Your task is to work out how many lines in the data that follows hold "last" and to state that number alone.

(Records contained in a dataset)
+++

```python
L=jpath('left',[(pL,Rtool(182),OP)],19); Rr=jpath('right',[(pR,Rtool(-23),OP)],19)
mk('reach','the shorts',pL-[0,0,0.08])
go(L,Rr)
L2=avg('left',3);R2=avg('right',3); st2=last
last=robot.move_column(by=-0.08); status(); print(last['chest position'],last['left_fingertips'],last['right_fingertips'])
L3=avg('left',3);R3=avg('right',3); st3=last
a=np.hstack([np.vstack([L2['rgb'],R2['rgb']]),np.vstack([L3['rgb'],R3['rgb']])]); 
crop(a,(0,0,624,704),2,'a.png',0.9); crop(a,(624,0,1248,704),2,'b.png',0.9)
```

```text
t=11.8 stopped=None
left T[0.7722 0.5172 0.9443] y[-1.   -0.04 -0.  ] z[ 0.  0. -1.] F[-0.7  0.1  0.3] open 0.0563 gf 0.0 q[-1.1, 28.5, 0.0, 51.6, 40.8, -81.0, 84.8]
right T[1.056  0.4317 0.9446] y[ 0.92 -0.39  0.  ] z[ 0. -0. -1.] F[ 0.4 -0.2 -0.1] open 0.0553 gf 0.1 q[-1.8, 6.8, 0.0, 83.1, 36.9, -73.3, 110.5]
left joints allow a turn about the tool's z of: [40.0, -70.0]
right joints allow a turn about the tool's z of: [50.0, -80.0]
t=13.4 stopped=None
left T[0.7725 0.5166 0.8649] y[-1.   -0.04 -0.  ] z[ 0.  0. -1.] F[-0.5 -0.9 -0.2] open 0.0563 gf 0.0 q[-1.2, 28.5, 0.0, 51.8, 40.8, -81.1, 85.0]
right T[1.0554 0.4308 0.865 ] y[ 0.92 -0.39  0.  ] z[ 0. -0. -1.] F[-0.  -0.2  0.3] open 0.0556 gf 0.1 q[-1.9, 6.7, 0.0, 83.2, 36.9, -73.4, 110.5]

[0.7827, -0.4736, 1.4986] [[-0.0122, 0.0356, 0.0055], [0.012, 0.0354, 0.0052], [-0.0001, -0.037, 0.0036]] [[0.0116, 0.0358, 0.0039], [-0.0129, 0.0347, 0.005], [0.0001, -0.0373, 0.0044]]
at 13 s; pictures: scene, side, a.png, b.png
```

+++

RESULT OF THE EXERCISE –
3